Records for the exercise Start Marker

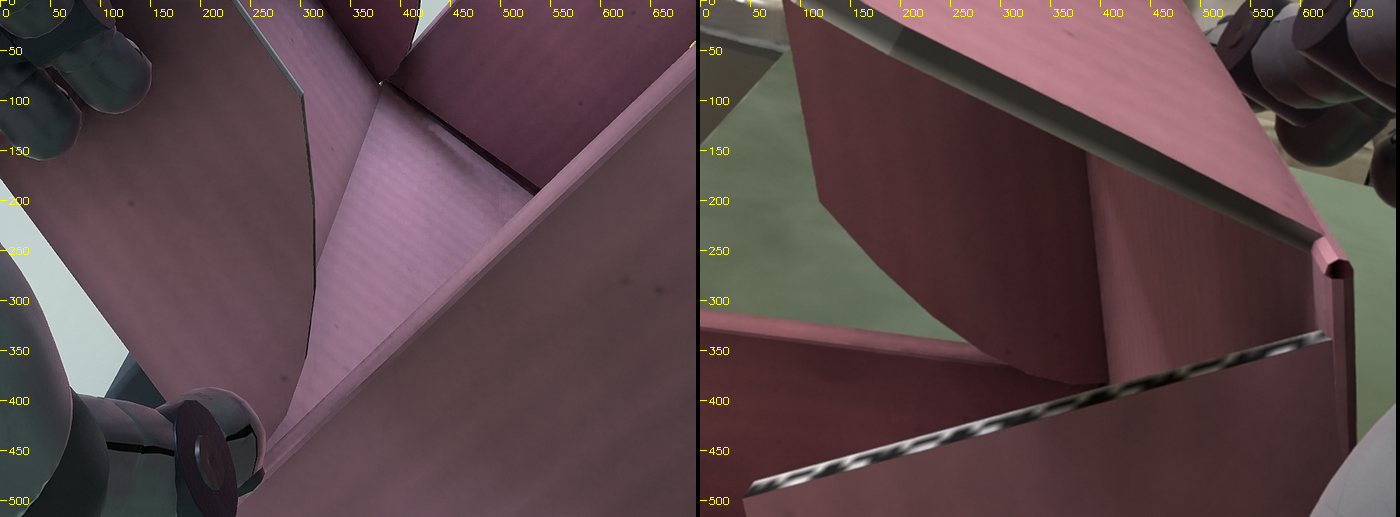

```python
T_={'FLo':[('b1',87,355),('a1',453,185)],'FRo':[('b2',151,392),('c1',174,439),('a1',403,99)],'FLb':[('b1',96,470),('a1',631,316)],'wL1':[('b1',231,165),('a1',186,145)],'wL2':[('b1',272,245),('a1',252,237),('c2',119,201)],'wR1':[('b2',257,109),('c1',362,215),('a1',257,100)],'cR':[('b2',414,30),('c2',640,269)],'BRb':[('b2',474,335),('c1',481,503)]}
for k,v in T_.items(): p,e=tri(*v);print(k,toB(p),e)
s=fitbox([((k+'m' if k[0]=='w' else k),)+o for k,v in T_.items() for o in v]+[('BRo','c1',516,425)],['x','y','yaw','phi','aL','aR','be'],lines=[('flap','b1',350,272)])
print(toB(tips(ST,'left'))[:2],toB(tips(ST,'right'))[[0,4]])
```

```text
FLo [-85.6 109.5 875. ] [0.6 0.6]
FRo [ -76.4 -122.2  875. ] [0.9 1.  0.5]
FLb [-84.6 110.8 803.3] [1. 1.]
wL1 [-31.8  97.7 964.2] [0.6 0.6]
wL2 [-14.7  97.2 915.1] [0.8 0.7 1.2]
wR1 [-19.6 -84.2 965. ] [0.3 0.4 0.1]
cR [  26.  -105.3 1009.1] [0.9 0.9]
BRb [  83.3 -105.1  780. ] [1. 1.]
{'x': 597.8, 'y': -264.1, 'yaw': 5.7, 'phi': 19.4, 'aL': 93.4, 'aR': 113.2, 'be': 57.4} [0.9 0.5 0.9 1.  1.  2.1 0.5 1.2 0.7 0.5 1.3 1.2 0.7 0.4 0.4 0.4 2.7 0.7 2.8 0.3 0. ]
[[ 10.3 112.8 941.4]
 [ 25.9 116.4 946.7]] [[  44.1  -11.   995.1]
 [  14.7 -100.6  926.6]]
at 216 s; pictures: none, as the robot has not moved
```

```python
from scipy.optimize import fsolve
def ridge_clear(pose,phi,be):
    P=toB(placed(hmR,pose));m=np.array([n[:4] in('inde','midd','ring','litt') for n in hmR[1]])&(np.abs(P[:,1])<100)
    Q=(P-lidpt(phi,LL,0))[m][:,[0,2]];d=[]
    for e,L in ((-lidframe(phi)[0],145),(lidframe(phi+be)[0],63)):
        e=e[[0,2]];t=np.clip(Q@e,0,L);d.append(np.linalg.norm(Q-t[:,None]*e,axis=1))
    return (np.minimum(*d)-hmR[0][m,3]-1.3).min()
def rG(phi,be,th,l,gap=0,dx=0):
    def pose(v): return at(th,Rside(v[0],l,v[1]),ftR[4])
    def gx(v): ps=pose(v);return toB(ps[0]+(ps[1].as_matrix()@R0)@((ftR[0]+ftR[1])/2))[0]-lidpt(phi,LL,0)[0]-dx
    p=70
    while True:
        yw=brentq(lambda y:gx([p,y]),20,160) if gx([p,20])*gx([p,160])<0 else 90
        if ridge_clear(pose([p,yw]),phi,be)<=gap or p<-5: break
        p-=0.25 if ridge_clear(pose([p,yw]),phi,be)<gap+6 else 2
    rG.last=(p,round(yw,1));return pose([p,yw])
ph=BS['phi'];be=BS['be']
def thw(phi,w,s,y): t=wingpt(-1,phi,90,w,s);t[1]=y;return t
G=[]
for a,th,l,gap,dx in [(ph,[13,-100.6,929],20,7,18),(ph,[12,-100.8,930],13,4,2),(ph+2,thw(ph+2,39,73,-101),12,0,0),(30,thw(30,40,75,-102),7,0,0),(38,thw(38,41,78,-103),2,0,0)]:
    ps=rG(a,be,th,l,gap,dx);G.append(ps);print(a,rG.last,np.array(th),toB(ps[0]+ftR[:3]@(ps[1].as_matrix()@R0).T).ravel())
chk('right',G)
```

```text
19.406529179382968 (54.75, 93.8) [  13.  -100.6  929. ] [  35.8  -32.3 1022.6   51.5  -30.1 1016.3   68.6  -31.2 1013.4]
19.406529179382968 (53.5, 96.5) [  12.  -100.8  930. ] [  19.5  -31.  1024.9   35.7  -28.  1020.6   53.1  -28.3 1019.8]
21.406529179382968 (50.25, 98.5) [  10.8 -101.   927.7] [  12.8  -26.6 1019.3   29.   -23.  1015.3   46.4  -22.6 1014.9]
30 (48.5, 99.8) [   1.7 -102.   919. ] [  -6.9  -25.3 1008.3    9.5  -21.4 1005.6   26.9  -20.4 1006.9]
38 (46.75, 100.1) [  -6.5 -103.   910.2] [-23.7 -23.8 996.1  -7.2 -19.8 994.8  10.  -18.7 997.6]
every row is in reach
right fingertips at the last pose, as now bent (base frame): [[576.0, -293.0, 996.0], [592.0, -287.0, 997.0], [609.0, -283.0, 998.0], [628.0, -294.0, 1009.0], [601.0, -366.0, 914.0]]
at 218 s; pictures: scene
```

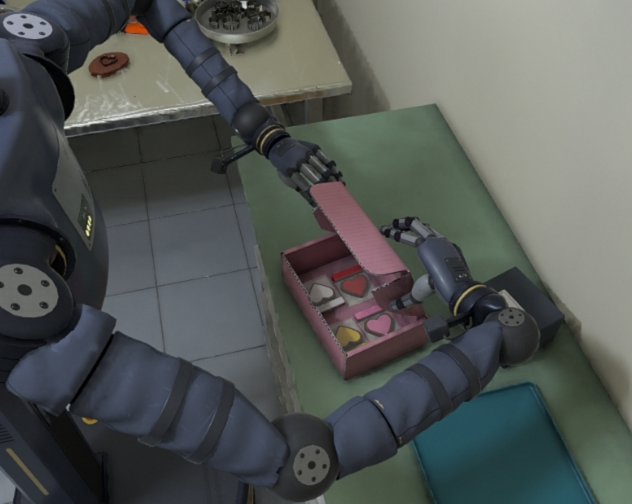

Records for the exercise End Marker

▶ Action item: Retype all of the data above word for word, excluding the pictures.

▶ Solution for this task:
```python
T_={'FLo':[('b1',87,355),('a1',453,185)],'FRo':[('b2',151,392),('c1',174,439),('a1',403,99)],'FLb':[('b1',96,470),('a1',631,316)],'wL1':[('b1',231,165),('a1',186,145)],'wL2':[('b1',272,245),('a1',252,237),('c2',119,201)],'wR1':[('b2',257,109),('c1',362,215),('a1',257,100)],'cR':[('b2',414,30),('c2',640,269)],'BRb':[('b2',474,335),('c1',481,503)]}
for k,v in T_.items(): p,e=tri(*v);print(k,toB(p),e)
s=fitbox([((k+'m' if k[0]=='w' else k),)+o for k,v in T_.items() for o in v]+[('BRo','c1',516,425)],['x','y','yaw','phi','aL','aR','be'],lines=[('flap','b1',350,272)])
print(toB(tips(ST,'left'))[:2],toB(tips(ST,'right'))[[0,4]])
```

```text
FLo [-85.6 109.5 875. ] [0.6 0.6]
FRo [ -76.4 -122.2  875. ] [0.9 1.  0.5]
FLb [-84.6 110.8 803.3] [1. 1.]
wL1 [-31.8  97.7 964.2] [0.6 0.6]
wL2 [-14.7  97.2 915.1] [0.8 0.7 1.2]
wR1 [-19.6 -84.2 965. ] [0.3 0.4 0.1]
cR [  26.  -105.3 1009.1] [0.9 0.9]
BRb [  83.3 -105.1  780. ] [1. 1.]
{'x': 597.8, 'y': -264.1, 'yaw': 5.7, 'phi': 19.4, 'aL': 93.4, 'aR': 113.2, 'be': 57.4} [0.9 0.5 0.9 1.  1.  2.1 0.5 1.2 0.7 0.5 1.3 1.2 0.7 0.4 0.4 0.4 2.7 0.7 2.8 0.3 0. ]
[[ 10.3 112.8 941.4]
 [ 25.9 116.4 946.7]] [[  44.1  -11.   995.1]
 [  14.7 -100.6  926.6]]
at 216 s; pictures: none, as the robot has not moved
```

```python
from scipy.optimize import fsolve
def ridge_clear(pose,phi,be):
    P=toB(placed(hmR,pose));m=np.array([n[:4] in('inde','midd','ring','litt') for n in hmR[1]])&(np.abs(P[:,1])<100)
    Q=(P-lidpt(phi,LL,0))[m][:,[0,2]];d=[]
    for e,L in ((-lidframe(phi)[0],145),(lidframe(phi+be)[0],63)):
        e=e[[0,2]];t=np.clip(Q@e,0,L);d.append(np.linalg.norm(Q-t[:,None]*e,axis=1))
    return (np.minimum(*d)-hmR[0][m,3]-1.3).min()
def rG(phi,be,th,l,gap=0,dx=0):
    def pose(v): return at(th,Rside(v[0],l,v[1]),ftR[4])
    def gx(v): ps=pose(v);return toB(ps[0]+(ps[1].as_matrix()@R0)@((ftR[0]+ftR[1])/2))[0]-lidpt(phi,LL,0)[0]-dx
    p=70
    while True:
        yw=brentq(lambda y:gx([p,y]),20,160) if gx([p,20])*gx([p,160])<0 else 90
        if ridge_clear(pose([p,yw]),phi,be)<=gap or p<-5: break
        p-=0.25 if ridge_clear(pose([p,yw]),phi,be)<gap+6 else 2
    rG.last=(p,round(yw,1));return pose([p,yw])
ph=BS['phi'];be=BS['be']
def thw(phi,w,s,y): t=wingpt(-1,phi,90,w,s);t[1]=y;return t
G=[]
for a,th,l,gap,dx in [(ph,[13,-100.6,929],20,7,18),(ph,[12,-100.8,930],13,4,2),(ph+2,thw(ph+2,39,73,-101),12,0,0),(30,thw(30,40,75,-102),7,0,0),(38,thw(38,41,78,-103),2,0,0)]:
    ps=rG(a,be,th,l,gap,dx);G.append(ps);print(a,rG.last,np.array(th),toB(ps[0]+ftR[:3]@(ps[1].as_matrix()@R0).T).ravel())
chk('right',G)
```

```text
19.406529179382968 (54.75, 93.8) [  13.  -100.6  929. ] [  35.8  -32.3 1022.6   51.5  -30.1 1016.3   68.6  -31.2 1013.4]
19.406529179382968 (53.5, 96.5) [  12.  -100.8  930. ] [  19.5  -31.  1024.9   35.7  -28.  1020.6   53.1  -28.3 1019.8]
21.406529179382968 (50.25, 98.5) [  10.8 -101.   927.7] [  12.8  -26.6 1019.3   29.   -23.  1015.3   46.4  -22.6 1014.9]
30 (48.5, 99.8) [   1.7 -102.   919. ] [  -6.9  -25.3 1008.3    9.5  -21.4 1005.6   26.9  -20.4 1006.9]
38 (46.75, 100.1) [  -6.5 -103.   910.2] [-23.7 -23.8 996.1  -7.2 -19.8 994.8  10.  -18.7 997.6]
every row is in reach
right fingertips at the last pose, as now bent (base frame): [[576.0, -293.0, 996.0], [592.0, -287.0, 997.0], [609.0, -283.0, 998.0], [628.0, -294.0, 1009.0], [601.0, -366.0, 914.0]]
at 218 s; pictures: scene
```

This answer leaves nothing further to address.